This article was first publsihed by Law360, click here to view the orginal. A shorter review was published in Alexander's newsletter.
Artificial intelligence and machine learning have become ubiquitous, with rarely a day going by without an exciting new development or application. Together with the rise of AI and ML generally, the importance of patenting AI inventions has increased.
The European Patent Office, or EPO, treats AI methods per se as mathematical methods that are considered not to be technical and hence not to contribute to patentability.

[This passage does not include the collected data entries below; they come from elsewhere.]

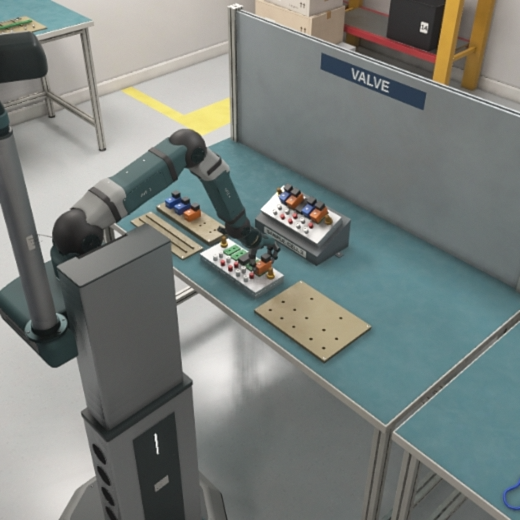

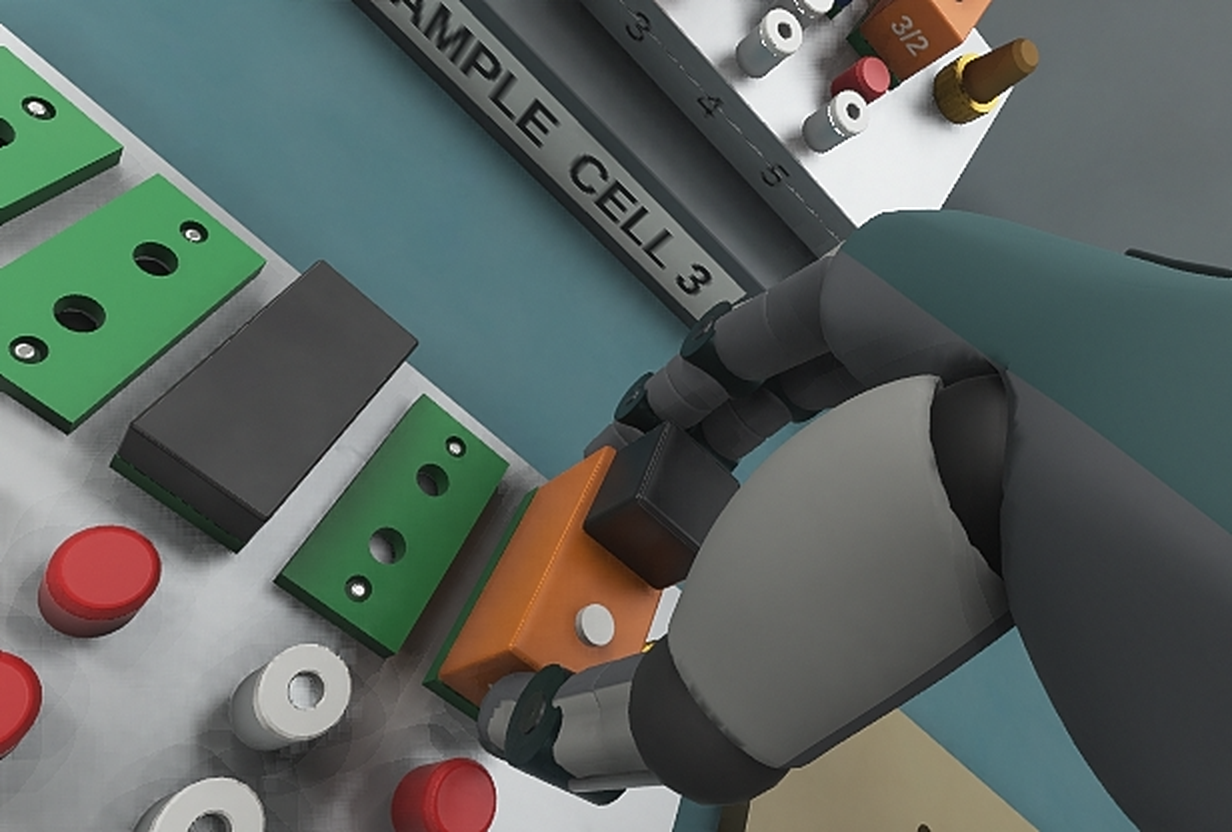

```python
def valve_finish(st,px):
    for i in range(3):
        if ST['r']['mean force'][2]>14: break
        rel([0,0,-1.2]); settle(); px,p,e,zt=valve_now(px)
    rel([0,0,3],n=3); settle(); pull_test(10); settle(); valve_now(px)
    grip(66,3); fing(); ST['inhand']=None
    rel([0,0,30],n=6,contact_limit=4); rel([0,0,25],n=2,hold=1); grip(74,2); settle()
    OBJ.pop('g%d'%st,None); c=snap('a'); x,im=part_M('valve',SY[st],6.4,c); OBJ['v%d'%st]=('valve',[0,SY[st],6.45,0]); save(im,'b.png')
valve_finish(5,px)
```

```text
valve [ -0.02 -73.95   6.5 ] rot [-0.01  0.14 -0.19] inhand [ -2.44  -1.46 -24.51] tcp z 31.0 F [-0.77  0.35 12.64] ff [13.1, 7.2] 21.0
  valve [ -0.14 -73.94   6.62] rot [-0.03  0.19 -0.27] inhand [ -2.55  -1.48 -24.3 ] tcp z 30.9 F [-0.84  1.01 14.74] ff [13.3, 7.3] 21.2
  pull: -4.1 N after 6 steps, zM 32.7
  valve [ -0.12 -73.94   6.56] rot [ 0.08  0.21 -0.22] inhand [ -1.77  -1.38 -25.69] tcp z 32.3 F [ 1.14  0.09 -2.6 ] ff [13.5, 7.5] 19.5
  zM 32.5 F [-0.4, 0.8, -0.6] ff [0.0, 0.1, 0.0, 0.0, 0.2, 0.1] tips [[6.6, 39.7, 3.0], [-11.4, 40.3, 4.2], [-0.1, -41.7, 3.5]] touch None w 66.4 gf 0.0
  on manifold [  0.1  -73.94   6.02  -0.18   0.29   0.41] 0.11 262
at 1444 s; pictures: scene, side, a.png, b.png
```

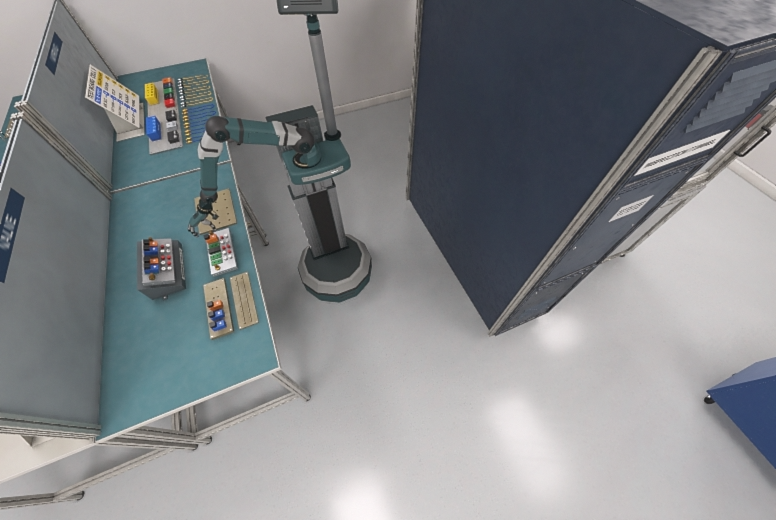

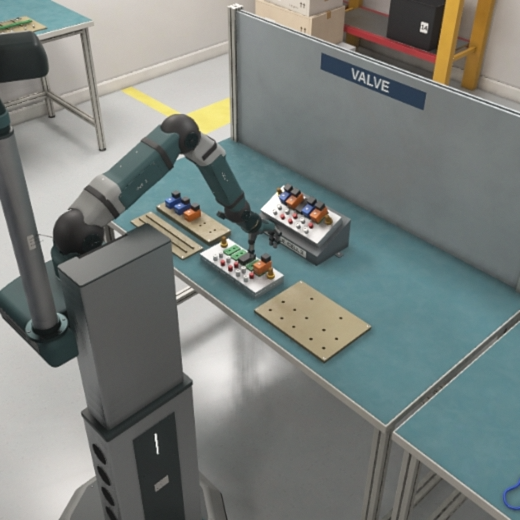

However, AI can acquire technical character either by being used for a technical purpose or by itself, if its design is driven by technical considerations. The latter, ML technology per se that is not application dependent, is often referred to as core AI.
Guidance from the EPO Boards of Appeal on what this all means is still relatively rare, in particular for core AI. What is more, most recent cases before the boards have dealt with applications that have taken a black-box approach to describing and claiming the use of AI for a technical purpose, for example blood pressure estimation or gas turbine control.
Perhaps unsurprisingly, all we have learned from these decisions is that the EPO considers the use of a generic machine learning model or neural network to be commonplace in technology and hence obvious — see, for example, the previous Board of Appeal decisions in Neuronal plasticity/Institut Guttmann, Fan flutter/Raytheon Technologies Corp., Äquivalenter Aortendruck/ARC Seibersdorf Labor GmbH and Beschichtung eines Werkstücks/MTU Aero Engines GmbH.
Overview of the Mitsubishi Decision
The recent decision Sparsely connected neural network/Mitsubishi Electric Corp., issued by the EPO Boards of Appeal at the end of January 2023, is different in two important aspects.
The application at issue tried to claim an ML technology per se, core AI, rather than a specific use for a technical purpose.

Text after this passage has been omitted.